For the uninitiated, Milton Avery (1885–1965) is often described as a “painter’s painter.” He bridged American Impressionism and Abstract Expressionism, simplified scenes into bold blocks of colour, and had a knack for distilling everyday life into something quietly monumental. Rothko, Gottlieb and Barnett Newman all owed him a debt. Yet outside the art world, Avery has often flown under the radar, less famous than his peers, but no less influential.

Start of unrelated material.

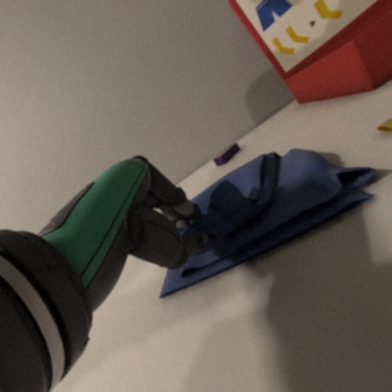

This exhibition sets out to change that. With 58 works spanning his career, from early landscapes like Fall in Vermont (1935) to radical late paintings like Two Poets (1963), MICAS will show the full sweep of Avery’s practice: his landscapes, his stripped-down figures, his lyrical colour fields.

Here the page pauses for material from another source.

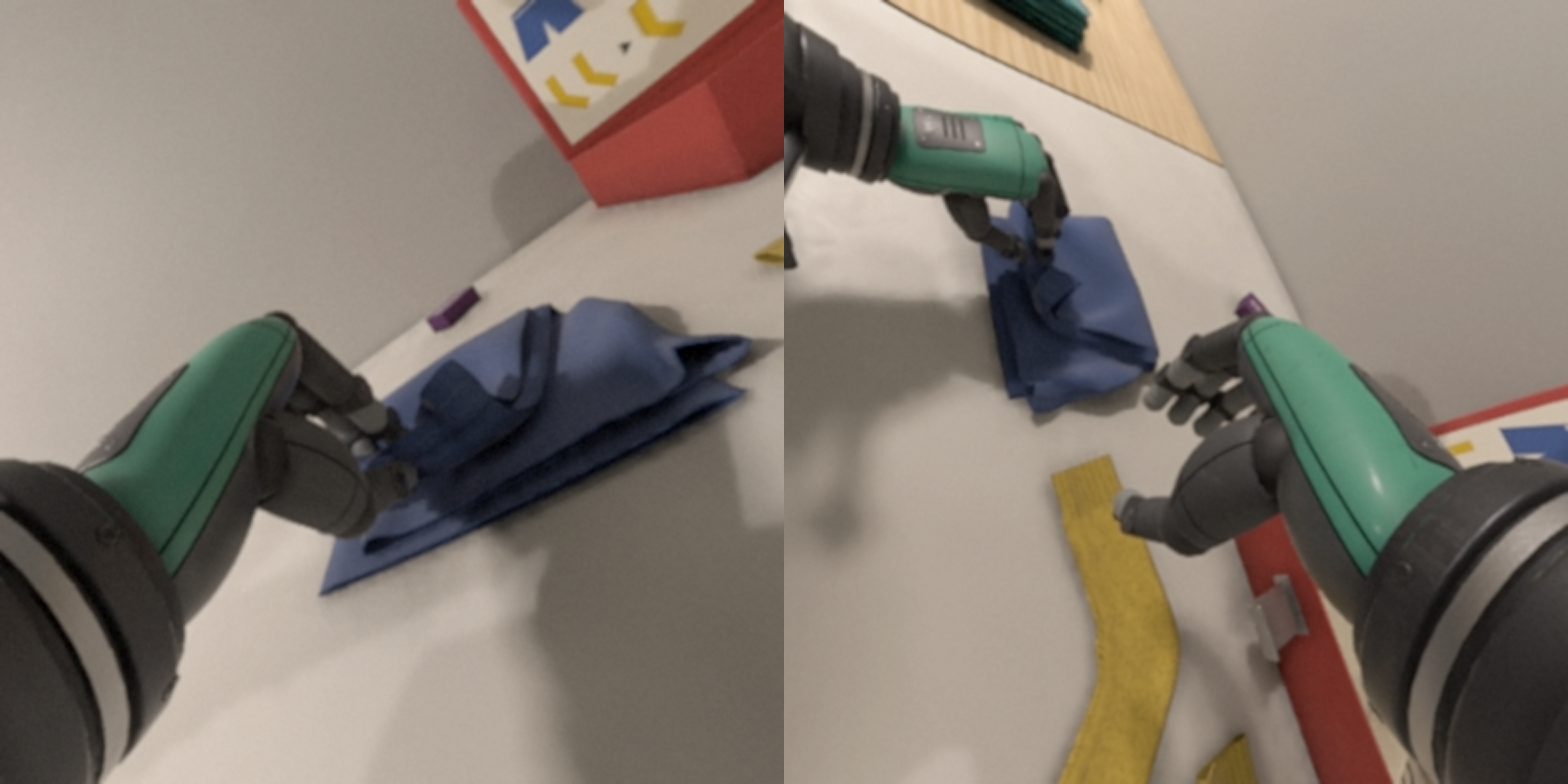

Dialogue Across Generations
What makes Colour, Form and Composition stand out is its pairing of Avery with 23 new and recent works by seven contemporary artists who cite him as a touchstone:
Henni Alftan, echoing Avery’s flat planes of colour and distilled storytelling.

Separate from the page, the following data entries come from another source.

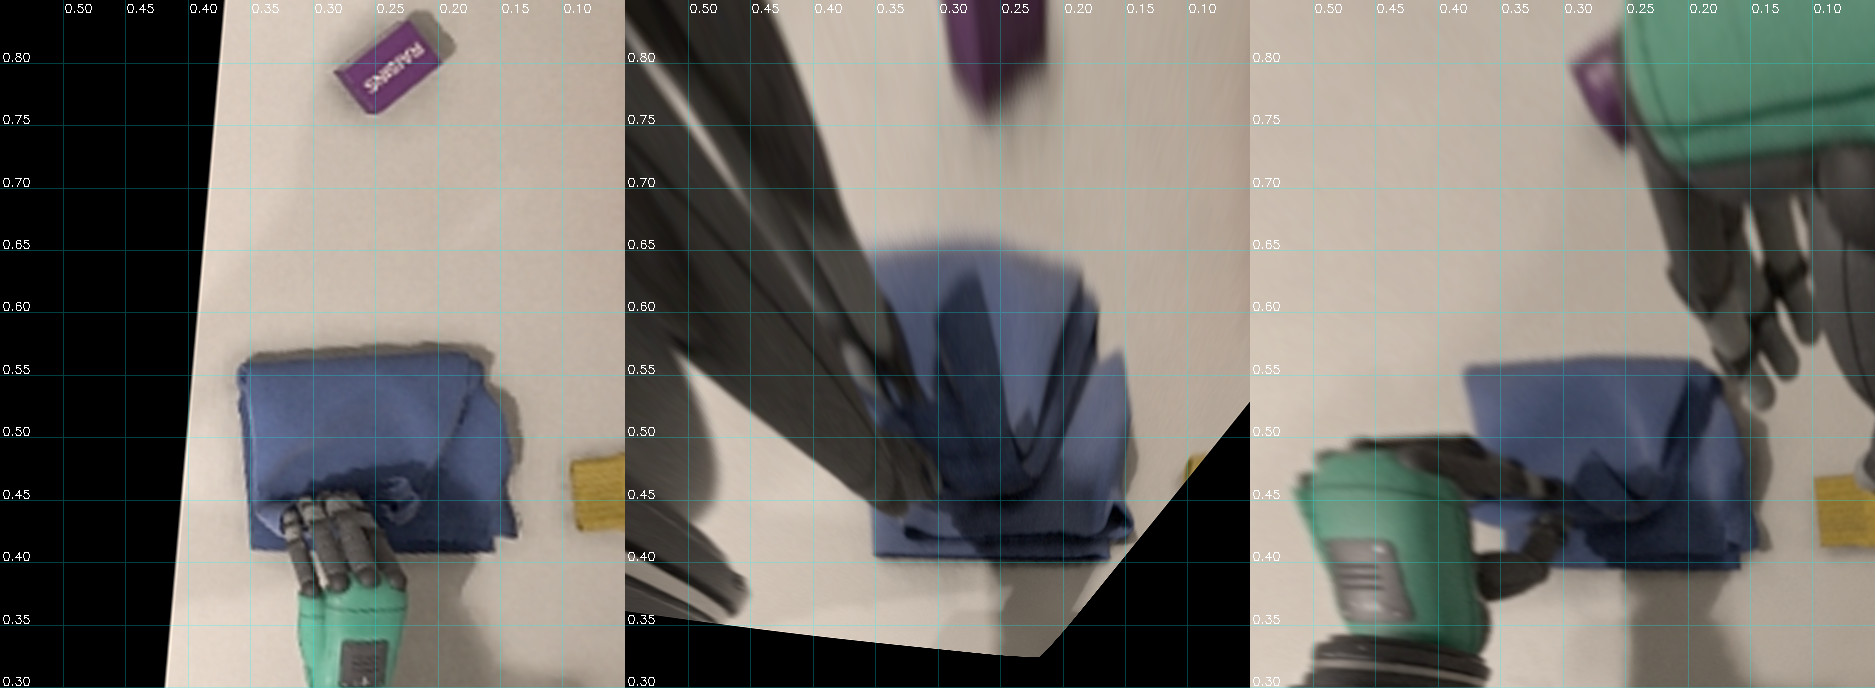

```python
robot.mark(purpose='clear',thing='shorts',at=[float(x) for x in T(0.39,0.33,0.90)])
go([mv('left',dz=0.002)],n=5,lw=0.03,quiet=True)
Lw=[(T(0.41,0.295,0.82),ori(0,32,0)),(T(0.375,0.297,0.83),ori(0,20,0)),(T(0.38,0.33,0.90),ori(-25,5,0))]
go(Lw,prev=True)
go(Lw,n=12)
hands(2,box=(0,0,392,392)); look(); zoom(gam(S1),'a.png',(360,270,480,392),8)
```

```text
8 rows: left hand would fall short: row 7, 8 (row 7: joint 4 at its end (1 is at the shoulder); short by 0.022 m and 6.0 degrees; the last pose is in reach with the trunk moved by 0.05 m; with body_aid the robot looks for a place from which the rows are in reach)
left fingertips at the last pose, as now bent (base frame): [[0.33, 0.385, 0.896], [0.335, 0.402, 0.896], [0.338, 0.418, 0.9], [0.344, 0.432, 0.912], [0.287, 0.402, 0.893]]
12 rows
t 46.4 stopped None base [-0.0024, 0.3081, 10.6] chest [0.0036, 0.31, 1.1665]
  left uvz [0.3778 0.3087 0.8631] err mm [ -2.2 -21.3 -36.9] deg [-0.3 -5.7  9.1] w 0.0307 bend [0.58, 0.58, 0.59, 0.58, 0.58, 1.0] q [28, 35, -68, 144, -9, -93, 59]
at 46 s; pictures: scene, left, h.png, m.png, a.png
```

Harold Ancart & Andrew Cranston, capturing a sense of place through vibrancy and serenity.
Gary Hume — riffing on Avery’s pared-down forms.
Nicolas Party, whose use of colour makes Avery’s influence crystal clear.
Jonas Wood, turning domestic scenes into bold graphic statements, Avery-style.
March Avery, the artist’s daughter, whose own practice continues the family’s exploration of colour and composition.
The result isn’t a tribute act. It’s a cross-generational, international conversation, showing just how alive Avery’s ideas remain.
The Exhibition Design
Curated by Edith Devaney, Artistic Director of MICAS (and former Royal Academy of Arts curator), and designed by Cécile Degos, the show is arranged in thematic chapters. Rather than quarantining Avery’s paintings behind a glass case of history, his works are interwoven with those of contemporary artists. It’s a presentation that sparks fresh dialogues: how Avery’s colour resonates with Nicolas Party’s, how Jonas Wood refracts his influence into pop culture, how March Avery reflects and reframes her father’s practice.
Why Malta? Why MICAS?
MICAS, which opened in 2024, has made it clear it’s not here to play small. Colour, Form and Composition launches a new programming strand dedicated to re-examining modernist figures through the lens of today. It’s Malta staking a claim as not just a Mediterranean holiday spot, but a serious stop on the global art circuit.
The Bigger Picture
For anyone who caught Avery’s 2022 blockbuster at the Royal Academy of Arts in London (which toured to Fort Worth and Connecticut), this new exhibition offers something different: not a retrospective, but a re-framing. By placing Avery’s work in dialogue with artists across generations and continents, it insists on his continued relevance and situates him squarely within the evolving story of contemporary art.
Dates & Details
Exhibition: Colour, Form and Composition: Milton Avery and His Enduring Influence on Contemporary Painting
Venue: MICAS, Malta International Contemporary Art Space
Dates: 25 October 2025 – 4 April 2026
Curator: Edith Devaney
Artists Featured: Milton Avery, Henni Alftan, Harold Ancart, March Avery, Andrew Cranston, Gary Hume, Nicolas Party, Jonas Wood
Catalogue: With essays by Edith Devaney and interviews with featured artists
Bottom Line
This isn’t just an Avery show. It’s a statement about how influence works — ricocheting across decades, reframed and remixed in new hands. Malta, improbably but decisively, is where that conversation will unfold.
If you’ve ever wanted to see colour, form, and composition rewritten for our times, start booking flights.